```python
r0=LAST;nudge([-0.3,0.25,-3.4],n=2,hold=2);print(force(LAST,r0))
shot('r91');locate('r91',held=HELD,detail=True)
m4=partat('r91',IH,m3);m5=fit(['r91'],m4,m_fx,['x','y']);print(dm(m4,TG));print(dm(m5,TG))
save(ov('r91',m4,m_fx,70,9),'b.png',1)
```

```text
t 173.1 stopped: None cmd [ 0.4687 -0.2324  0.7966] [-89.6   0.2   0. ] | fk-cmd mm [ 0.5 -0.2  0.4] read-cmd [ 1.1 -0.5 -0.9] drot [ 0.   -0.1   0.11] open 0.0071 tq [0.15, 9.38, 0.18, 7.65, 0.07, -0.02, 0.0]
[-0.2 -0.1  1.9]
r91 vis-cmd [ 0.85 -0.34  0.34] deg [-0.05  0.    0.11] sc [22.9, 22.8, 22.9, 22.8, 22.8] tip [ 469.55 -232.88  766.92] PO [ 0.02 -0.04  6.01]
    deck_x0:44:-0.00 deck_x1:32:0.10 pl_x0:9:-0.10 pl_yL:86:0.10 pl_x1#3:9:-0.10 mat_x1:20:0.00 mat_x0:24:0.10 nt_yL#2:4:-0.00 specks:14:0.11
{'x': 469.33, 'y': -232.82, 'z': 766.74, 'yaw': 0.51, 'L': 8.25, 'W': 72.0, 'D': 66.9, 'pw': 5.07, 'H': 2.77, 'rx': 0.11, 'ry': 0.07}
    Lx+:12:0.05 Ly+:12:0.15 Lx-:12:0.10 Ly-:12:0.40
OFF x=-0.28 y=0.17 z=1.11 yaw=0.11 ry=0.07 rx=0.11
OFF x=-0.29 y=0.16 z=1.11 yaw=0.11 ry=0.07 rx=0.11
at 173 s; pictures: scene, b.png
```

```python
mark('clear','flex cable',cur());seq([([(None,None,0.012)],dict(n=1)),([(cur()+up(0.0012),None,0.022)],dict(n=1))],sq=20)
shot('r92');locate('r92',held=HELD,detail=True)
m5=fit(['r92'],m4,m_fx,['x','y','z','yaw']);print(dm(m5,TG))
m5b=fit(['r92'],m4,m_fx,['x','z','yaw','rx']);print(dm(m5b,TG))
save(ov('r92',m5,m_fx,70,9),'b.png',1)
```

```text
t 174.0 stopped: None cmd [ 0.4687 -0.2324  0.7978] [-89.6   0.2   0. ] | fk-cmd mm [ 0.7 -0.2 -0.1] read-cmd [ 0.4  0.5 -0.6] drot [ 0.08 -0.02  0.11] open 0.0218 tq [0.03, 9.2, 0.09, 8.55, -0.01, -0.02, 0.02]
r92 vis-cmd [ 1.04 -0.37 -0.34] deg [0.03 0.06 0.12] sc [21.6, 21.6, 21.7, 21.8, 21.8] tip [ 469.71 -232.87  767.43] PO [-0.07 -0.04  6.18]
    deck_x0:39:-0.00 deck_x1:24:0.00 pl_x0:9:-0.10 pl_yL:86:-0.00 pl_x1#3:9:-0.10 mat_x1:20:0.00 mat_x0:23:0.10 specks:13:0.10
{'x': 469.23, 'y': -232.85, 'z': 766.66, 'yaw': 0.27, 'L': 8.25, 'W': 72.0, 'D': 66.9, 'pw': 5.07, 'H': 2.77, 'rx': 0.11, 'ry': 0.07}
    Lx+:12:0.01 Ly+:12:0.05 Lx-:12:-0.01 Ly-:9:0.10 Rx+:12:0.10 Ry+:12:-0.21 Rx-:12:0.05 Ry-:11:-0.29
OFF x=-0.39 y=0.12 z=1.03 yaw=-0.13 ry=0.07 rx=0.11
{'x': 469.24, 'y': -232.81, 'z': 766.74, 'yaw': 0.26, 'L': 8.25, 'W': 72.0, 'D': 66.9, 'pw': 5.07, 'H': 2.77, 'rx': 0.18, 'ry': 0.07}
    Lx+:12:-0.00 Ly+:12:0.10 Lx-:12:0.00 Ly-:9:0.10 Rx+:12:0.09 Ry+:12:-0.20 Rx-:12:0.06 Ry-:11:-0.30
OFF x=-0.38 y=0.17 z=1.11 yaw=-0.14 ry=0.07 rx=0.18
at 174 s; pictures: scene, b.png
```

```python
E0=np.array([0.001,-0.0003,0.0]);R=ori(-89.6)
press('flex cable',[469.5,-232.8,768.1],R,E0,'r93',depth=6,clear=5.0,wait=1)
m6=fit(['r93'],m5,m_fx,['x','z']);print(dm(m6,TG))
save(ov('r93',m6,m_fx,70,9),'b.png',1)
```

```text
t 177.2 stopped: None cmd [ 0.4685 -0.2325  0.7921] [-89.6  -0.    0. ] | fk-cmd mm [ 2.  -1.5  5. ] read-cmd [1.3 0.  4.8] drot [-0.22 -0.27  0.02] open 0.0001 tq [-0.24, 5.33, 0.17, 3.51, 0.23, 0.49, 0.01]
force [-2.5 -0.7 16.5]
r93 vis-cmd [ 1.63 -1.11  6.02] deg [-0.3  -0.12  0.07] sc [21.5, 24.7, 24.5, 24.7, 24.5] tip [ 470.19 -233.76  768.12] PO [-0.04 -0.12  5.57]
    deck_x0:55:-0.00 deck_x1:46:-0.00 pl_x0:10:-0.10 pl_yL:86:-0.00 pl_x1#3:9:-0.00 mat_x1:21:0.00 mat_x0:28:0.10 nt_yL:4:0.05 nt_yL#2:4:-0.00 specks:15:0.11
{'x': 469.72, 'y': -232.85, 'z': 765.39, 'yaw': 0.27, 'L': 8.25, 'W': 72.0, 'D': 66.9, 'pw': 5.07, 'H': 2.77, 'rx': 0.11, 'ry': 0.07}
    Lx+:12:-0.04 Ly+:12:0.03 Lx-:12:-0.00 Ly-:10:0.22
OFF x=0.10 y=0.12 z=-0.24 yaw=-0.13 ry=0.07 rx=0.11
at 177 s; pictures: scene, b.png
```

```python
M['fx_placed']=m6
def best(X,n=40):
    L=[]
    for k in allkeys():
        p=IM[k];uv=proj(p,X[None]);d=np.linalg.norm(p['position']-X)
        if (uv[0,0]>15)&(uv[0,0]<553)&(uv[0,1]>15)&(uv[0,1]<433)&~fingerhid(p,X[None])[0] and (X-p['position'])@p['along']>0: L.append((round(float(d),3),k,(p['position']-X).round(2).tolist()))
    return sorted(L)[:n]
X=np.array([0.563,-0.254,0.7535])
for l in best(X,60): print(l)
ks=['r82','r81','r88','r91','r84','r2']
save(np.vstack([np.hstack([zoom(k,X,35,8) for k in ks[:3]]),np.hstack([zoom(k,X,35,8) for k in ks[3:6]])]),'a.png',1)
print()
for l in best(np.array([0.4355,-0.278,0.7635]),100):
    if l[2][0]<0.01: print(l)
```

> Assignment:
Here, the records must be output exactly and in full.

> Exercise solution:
```python
r0=LAST;nudge([-0.3,0.25,-3.4],n=2,hold=2);print(force(LAST,r0))
shot('r91');locate('r91',held=HELD,detail=True)
m4=partat('r91',IH,m3);m5=fit(['r91'],m4,m_fx,['x','y']);print(dm(m4,TG));print(dm(m5,TG))
save(ov('r91',m4,m_fx,70,9),'b.png',1)
```

```text
t 173.1 stopped: None cmd [ 0.4687 -0.2324  0.7966] [-89.6   0.2   0. ] | fk-cmd mm [ 0.5 -0.2  0.4] read-cmd [ 1.1 -0.5 -0.9] drot [ 0.   -0.1   0.11] open 0.0071 tq [0.15, 9.38, 0.18, 7.65, 0.07, -0.02, 0.0]
[-0.2 -0.1  1.9]
r91 vis-cmd [ 0.85 -0.34  0.34] deg [-0.05  0.    0.11] sc [22.9, 22.8, 22.9, 22.8, 22.8] tip [ 469.55 -232.88  766.92] PO [ 0.02 -0.04  6.01]
    deck_x0:44:-0.00 deck_x1:32:0.10 pl_x0:9:-0.10 pl_yL:86:0.10 pl_x1#3:9:-0.10 mat_x1:20:0.00 mat_x0:24:0.10 nt_yL#2:4:-0.00 specks:14:0.11
{'x': 469.33, 'y': -232.82, 'z': 766.74, 'yaw': 0.51, 'L': 8.25, 'W': 72.0, 'D': 66.9, 'pw': 5.07, 'H': 2.77, 'rx': 0.11, 'ry': 0.07}
    Lx+:12:0.05 Ly+:12:0.15 Lx-:12:0.10 Ly-:12:0.40
OFF x=-0.28 y=0.17 z=1.11 yaw=0.11 ry=0.07 rx=0.11
OFF x=-0.29 y=0.16 z=1.11 yaw=0.11 ry=0.07 rx=0.11
at 173 s; pictures: scene, b.png
```

```python
mark('clear','flex cable',cur());seq([([(None,None,0.012)],dict(n=1)),([(cur()+up(0.0012),None,0.022)],dict(n=1))],sq=20)
shot('r92');locate('r92',held=HELD,detail=True)
m5=fit(['r92'],m4,m_fx,['x','y','z','yaw']);print(dm(m5,TG))
m5b=fit(['r92'],m4,m_fx,['x','z','yaw','rx']);print(dm(m5b,TG))
save(ov('r92',m5,m_fx,70,9),'b.png',1)
```

```text
t 174.0 stopped: None cmd [ 0.4687 -0.2324  0.7978] [-89.6   0.2   0. ] | fk-cmd mm [ 0.7 -0.2 -0.1] read-cmd [ 0.4  0.5 -0.6] drot [ 0.08 -0.02  0.11] open 0.0218 tq [0.03, 9.2, 0.09, 8.55, -0.01, -0.02, 0.02]
r92 vis-cmd [ 1.04 -0.37 -0.34] deg [0.03 0.06 0.12] sc [21.6, 21.6, 21.7, 21.8, 21.8] tip [ 469.71 -232.87  767.43] PO [-0.07 -0.04  6.18]
    deck_x0:39:-0.00 deck_x1:24:0.00 pl_x0:9:-0.10 pl_yL:86:-0.00 pl_x1#3:9:-0.10 mat_x1:20:0.00 mat_x0:23:0.10 specks:13:0.10
{'x': 469.23, 'y': -232.85, 'z': 766.66, 'yaw': 0.27, 'L': 8.25, 'W': 72.0, 'D': 66.9, 'pw': 5.07, 'H': 2.77, 'rx': 0.11, 'ry': 0.07}
    Lx+:12:0.01 Ly+:12:0.05 Lx-:12:-0.01 Ly-:9:0.10 Rx+:12:0.10 Ry+:12:-0.21 Rx-:12:0.05 Ry-:11:-0.29
OFF x=-0.39 y=0.12 z=1.03 yaw=-0.13 ry=0.07 rx=0.11
{'x': 469.24, 'y': -232.81, 'z': 766.74, 'yaw': 0.26, 'L': 8.25, 'W': 72.0, 'D': 66.9, 'pw': 5.07, 'H': 2.77, 'rx': 0.18, 'ry': 0.07}
    Lx+:12:-0.00 Ly+:12:0.10 Lx-:12:0.00 Ly-:9:0.10 Rx+:12:0.09 Ry+:12:-0.20 Rx-:12:0.06 Ry-:11:-0.30
OFF x=-0.38 y=0.17 z=1.11 yaw=-0.14 ry=0.07 rx=0.18
at 174 s; pictures: scene, b.png
```

```python
E0=np.array([0.001,-0.0003,0.0]);R=ori(-89.6)
press('flex cable',[469.5,-232.8,768.1],R,E0,'r93',depth=6,clear=5.0,wait=1)
m6=fit(['r93'],m5,m_fx,['x','z']);print(dm(m6,TG))
save(ov('r93',m6,m_fx,70,9),'b.png',1)
```

```text
t 177.2 stopped: None cmd [ 0.4685 -0.2325  0.7921] [-89.6  -0.    0. ] | fk-cmd mm [ 2.  -1.5  5. ] read-cmd [1.3 0.  4.8] drot [-0.22 -0.27  0.02] open 0.0001 tq [-0.24, 5.33, 0.17, 3.51, 0.23, 0.49, 0.01]
force [-2.5 -0.7 16.5]
r93 vis-cmd [ 1.63 -1.11  6.02] deg [-0.3  -0.12  0.07] sc [21.5, 24.7, 24.5, 24.7, 24.5] tip [ 470.19 -233.76  768.12] PO [-0.04 -0.12  5.57]
    deck_x0:55:-0.00 deck_x1:46:-0.00 pl_x0:10:-0.10 pl_yL:86:-0.00 pl_x1#3:9:-0.00 mat_x1:21:0.00 mat_x0:28:0.10 nt_yL:4:0.05 nt_yL#2:4:-0.00 specks:15:0.11
{'x': 469.72, 'y': -232.85, 'z': 765.39, 'yaw': 0.27, 'L': 8.25, 'W': 72.0, 'D': 66.9, 'pw': 5.07, 'H': 2.77, 'rx': 0.11, 'ry': 0.07}
    Lx+:12:-0.04 Ly+:12:0.03 Lx-:12:-0.00 Ly-:10:0.22
OFF x=0.10 y=0.12 z=-0.24 yaw=-0.13 ry=0.07 rx=0.11
at 177 s; pictures: scene, b.png
```

```python
M['fx_placed']=m6
def best(X,n=40):
    L=[]
    for k in allkeys():
        p=IM[k];uv=proj(p,X[None]);d=np.linalg.norm(p['position']-X)
        if (uv[0,0]>15)&(uv[0,0]<553)&(uv[0,1]>15)&(uv[0,1]<433)&~fingerhid(p,X[None])[0] and (X-p['position'])@p['along']>0: L.append((round(float(d),3),k,(p['position']-X).round(2).tolist()))
    return sorted(L)[:n]
X=np.array([0.563,-0.254,0.7535])
for l in best(X,60): print(l)
ks=['r82','r81','r88','r91','r84','r2']
save(np.vstack([np.hstack([zoom(k,X,35,8) for k in ks[:3]]),np.hstack([zoom(k,X,35,8) for k in ks[3:6]])]),'a.png',1)
print()
for l in best(np.array([0.4355,-0.278,0.7635]),100):
    if l[2][0]<0.01: print(l)
```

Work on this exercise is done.